Sodium ions are very important for the normal functioning of the human body. If the concentration of sodium in the extracellular space falls too low we may die due to the neurological symptoms that accompany the condition such as coma and seizure. Sodium ions are the most abundant positively charged ion in the extracellular space in the body.
It has two main physiological functions in the body. These are: monitoring and controlling the cell membrane resting electric potential and its initiation of the nerve and muscle cells. Thus it functions by conserving the function of the nervous system and the muscular system as far as contraction and relaxation is concerned.
Sodium ion is an antagonist to both potassium and hydrogen as far as concentration is concerned. Elevated level of sodium is accompanied by depletion of both potassium and hydrogen. Sodium is slightly excreted in the urine. Approximately 1% of filtered sodium in the kidney is excreted in the urine. The rest is reabsorbed back into the circulation.

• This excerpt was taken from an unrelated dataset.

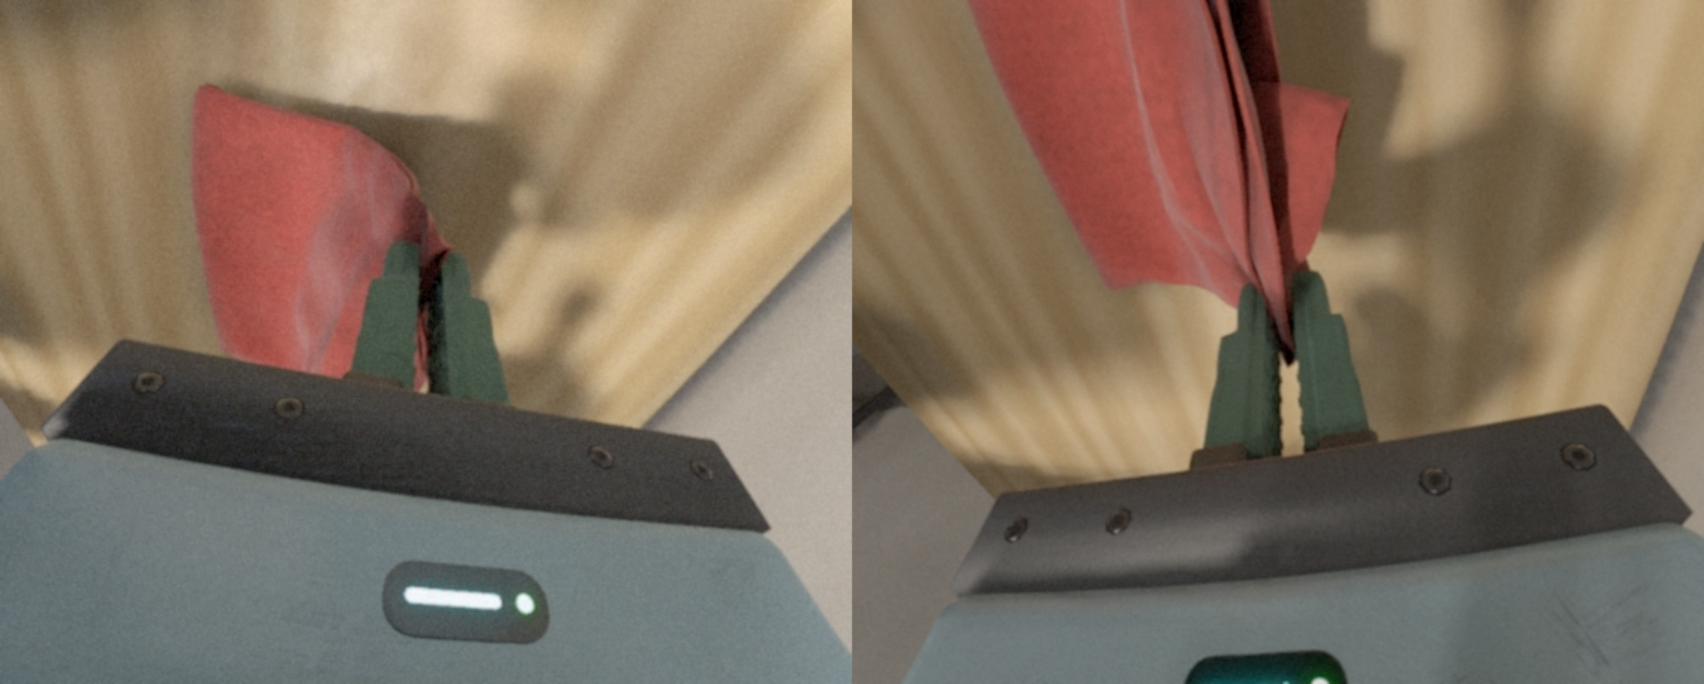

The other function of sodium ions is the maintenance of blood pressure through a regulation of its concentration in the body using a hormone that is called aldosterone. This hormone is crucial for the homeostasis of sodium in the body. Aldosterone is usually secreted by the cortex of the adrenal gland. It is secreted in response to low blood volume or hypovolemia.
The secretion of aldosterone leads to the conservation of sodium in the kidney tubules. It prevents its secretion in the urine by reabsorbing it through an active transport process. It is reabsorbed there in exchange for potassium and hydrogen which are excreted in the urine.

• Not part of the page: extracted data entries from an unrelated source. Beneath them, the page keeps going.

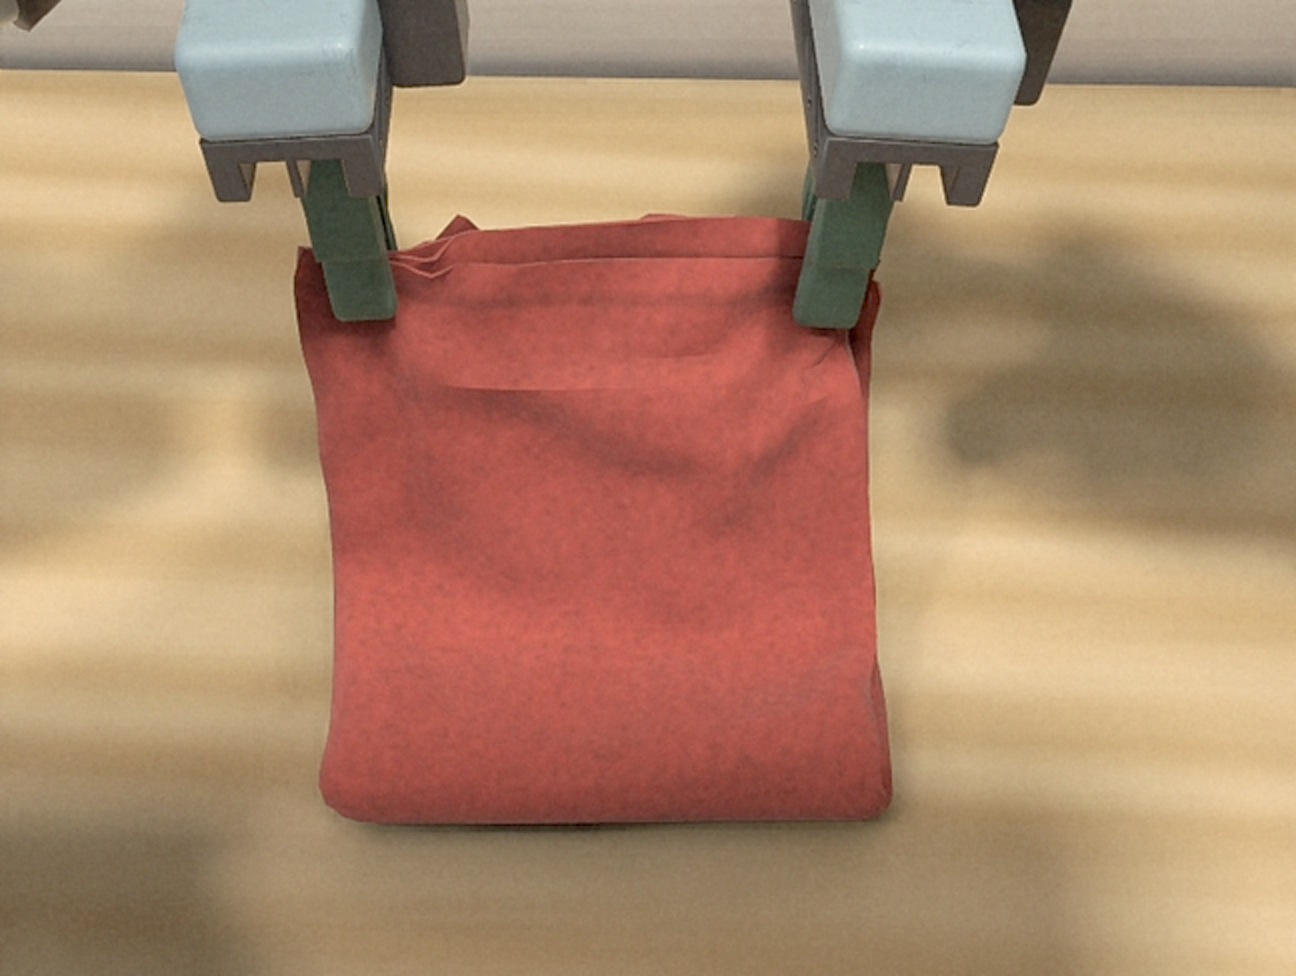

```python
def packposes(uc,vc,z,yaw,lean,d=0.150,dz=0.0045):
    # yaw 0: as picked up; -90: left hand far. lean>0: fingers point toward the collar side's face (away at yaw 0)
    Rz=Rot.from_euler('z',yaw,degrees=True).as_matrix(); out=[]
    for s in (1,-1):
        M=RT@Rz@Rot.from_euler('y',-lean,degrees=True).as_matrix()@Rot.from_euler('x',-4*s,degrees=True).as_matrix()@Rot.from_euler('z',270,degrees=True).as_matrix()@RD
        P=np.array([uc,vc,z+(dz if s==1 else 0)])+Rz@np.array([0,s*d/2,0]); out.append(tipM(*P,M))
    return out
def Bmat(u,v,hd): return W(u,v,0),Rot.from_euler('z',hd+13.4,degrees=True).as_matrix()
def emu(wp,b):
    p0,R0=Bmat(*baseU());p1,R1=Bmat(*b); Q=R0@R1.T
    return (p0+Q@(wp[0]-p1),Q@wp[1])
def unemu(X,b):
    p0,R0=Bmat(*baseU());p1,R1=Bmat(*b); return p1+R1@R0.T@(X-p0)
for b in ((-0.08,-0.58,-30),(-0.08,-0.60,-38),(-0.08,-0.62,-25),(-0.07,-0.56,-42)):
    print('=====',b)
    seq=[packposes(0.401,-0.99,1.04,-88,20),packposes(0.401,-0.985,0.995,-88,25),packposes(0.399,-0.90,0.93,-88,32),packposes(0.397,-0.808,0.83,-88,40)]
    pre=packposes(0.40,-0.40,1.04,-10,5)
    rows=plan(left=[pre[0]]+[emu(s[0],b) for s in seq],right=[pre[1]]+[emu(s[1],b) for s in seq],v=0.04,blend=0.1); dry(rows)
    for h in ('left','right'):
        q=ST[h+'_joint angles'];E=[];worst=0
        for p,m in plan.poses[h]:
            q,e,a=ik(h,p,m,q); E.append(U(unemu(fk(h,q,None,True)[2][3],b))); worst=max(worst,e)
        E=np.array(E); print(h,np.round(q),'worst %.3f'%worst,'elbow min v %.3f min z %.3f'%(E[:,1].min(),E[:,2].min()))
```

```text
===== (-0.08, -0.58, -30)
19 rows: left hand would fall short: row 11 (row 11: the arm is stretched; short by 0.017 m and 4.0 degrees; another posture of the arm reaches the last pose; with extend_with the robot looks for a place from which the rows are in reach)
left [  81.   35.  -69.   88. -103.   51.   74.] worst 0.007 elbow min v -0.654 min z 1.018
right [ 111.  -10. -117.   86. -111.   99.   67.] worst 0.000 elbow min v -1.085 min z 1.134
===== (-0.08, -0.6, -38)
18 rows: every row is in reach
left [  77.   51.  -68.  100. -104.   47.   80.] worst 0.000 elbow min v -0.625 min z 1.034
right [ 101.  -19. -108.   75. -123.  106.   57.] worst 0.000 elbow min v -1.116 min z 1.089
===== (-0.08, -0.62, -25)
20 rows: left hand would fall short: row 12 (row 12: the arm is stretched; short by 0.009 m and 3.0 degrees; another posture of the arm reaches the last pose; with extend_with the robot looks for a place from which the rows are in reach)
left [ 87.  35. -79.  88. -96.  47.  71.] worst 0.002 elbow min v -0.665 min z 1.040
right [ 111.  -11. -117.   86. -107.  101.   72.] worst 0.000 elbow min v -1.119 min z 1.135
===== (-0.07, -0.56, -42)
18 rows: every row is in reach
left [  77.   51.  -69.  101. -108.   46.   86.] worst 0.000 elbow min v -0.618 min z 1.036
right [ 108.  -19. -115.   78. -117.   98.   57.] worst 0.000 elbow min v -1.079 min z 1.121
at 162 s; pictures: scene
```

In Conn’s syndrome or hyperaldosteronism an excessive amount of sodium is conserved in the kidney tubules due to the elevated level of aldosterone in the blood. Along with sodium that is reabsorbed is also water reabsorbed. Thus causing a state of hypertension and subsequent edema.
On the other hand in adrenal insufficiency syndrome in which aldosterone is not secreted in sufficient amount in the adrenal cortex due to a destruction of the cortex by an immune reaction low level of sodium is reabsorbed in the kidney tubules. Thus elevated amount of sodium is excreted in the urine in exchange for potassium and hydrogen which are reabsorbed. Thus causing a state of hyperkalemia. This condition can lead to hypertension due to the depletion of water as well which accompanies sodium lost by diffusion or passive transport.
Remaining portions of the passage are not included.